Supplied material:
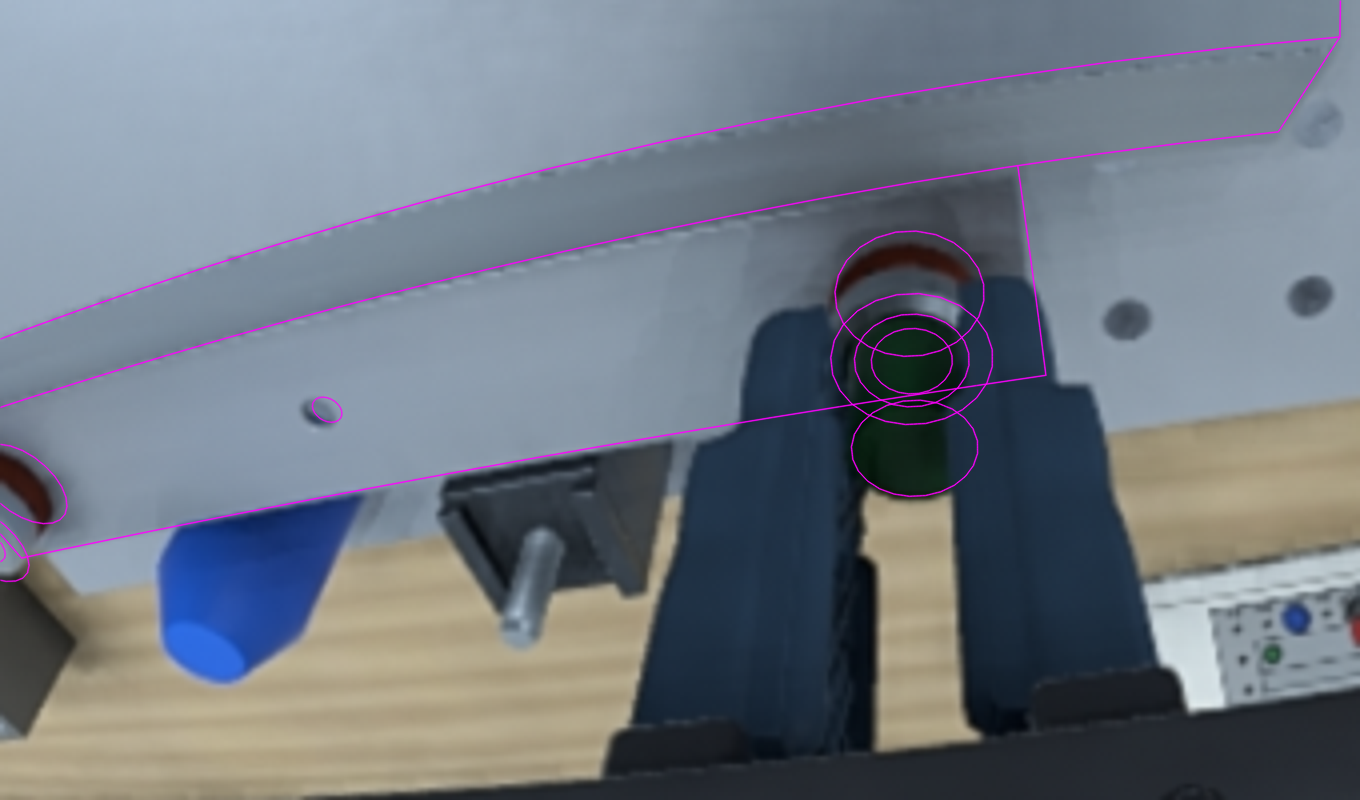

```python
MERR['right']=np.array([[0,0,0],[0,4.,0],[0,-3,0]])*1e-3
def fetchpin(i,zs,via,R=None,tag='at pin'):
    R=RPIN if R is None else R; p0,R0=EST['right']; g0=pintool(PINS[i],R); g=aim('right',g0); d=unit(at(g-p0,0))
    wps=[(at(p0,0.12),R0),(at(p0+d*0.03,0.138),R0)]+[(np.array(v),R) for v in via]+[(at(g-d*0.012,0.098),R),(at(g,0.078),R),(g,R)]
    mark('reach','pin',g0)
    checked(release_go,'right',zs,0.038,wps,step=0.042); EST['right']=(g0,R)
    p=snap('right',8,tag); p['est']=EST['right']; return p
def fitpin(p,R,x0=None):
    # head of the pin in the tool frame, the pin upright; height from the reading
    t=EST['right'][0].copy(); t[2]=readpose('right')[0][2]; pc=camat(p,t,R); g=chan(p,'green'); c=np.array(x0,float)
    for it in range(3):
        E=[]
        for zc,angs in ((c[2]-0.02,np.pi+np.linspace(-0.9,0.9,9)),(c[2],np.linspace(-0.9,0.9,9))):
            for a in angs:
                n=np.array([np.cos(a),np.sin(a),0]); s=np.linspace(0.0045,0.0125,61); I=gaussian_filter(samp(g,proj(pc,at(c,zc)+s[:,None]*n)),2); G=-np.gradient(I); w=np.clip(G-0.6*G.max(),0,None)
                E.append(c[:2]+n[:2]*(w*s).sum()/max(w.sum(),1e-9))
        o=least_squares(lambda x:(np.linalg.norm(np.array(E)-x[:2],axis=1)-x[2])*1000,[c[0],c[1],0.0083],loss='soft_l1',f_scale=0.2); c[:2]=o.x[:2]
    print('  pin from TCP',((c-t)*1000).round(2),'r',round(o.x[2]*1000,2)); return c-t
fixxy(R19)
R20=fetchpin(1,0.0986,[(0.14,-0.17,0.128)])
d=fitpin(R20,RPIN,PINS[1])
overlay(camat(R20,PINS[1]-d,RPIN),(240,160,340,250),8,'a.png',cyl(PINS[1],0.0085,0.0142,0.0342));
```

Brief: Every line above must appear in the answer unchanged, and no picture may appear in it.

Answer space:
```python
MERR['right']=np.array([[0,0,0],[0,4.,0],[0,-3,0]])*1e-3
def fetchpin(i,zs,via,R=None,tag='at pin'):
    R=RPIN if R is None else R; p0,R0=EST['right']; g0=pintool(PINS[i],R); g=aim('right',g0); d=unit(at(g-p0,0))
    wps=[(at(p0,0.12),R0),(at(p0+d*0.03,0.138),R0)]+[(np.array(v),R) for v in via]+[(at(g-d*0.012,0.098),R),(at(g,0.078),R),(g,R)]
    mark('reach','pin',g0)
    checked(release_go,'right',zs,0.038,wps,step=0.042); EST['right']=(g0,R)
    p=snap('right',8,tag); p['est']=EST['right']; return p
def fitpin(p,R,x0=None):
    # head of the pin in the tool frame, the pin upright; height from the reading
    t=EST['right'][0].copy(); t[2]=readpose('right')[0][2]; pc=camat(p,t,R); g=chan(p,'green'); c=np.array(x0,float)
    for it in range(3):
        E=[]
        for zc,angs in ((c[2]-0.02,np.pi+np.linspace(-0.9,0.9,9)),(c[2],np.linspace(-0.9,0.9,9))):
            for a in angs:
                n=np.array([np.cos(a),np.sin(a),0]); s=np.linspace(0.0045,0.0125,61); I=gaussian_filter(samp(g,proj(pc,at(c,zc)+s[:,None]*n)),2); G=-np.gradient(I); w=np.clip(G-0.6*G.max(),0,None)
                E.append(c[:2]+n[:2]*(w*s).sum()/max(w.sum(),1e-9))
        o=least_squares(lambda x:(np.linalg.norm(np.array(E)-x[:2],axis=1)-x[2])*1000,[c[0],c[1],0.0083],loss='soft_l1',f_scale=0.2); c[:2]=o.x[:2]
    print('  pin from TCP',((c-t)*1000).round(2),'r',round(o.x[2]*1000,2)); return c-t
fixxy(R19)
R20=fetchpin(1,0.0986,[(0.14,-0.17,0.128)])
d=fitpin(R20,RPIN,PINS[1])
overlay(camat(R20,PINS[1]-d,RPIN),(240,160,340,250),8,'a.png',cyl(PINS[1],0.0085,0.0142,0.0342));
```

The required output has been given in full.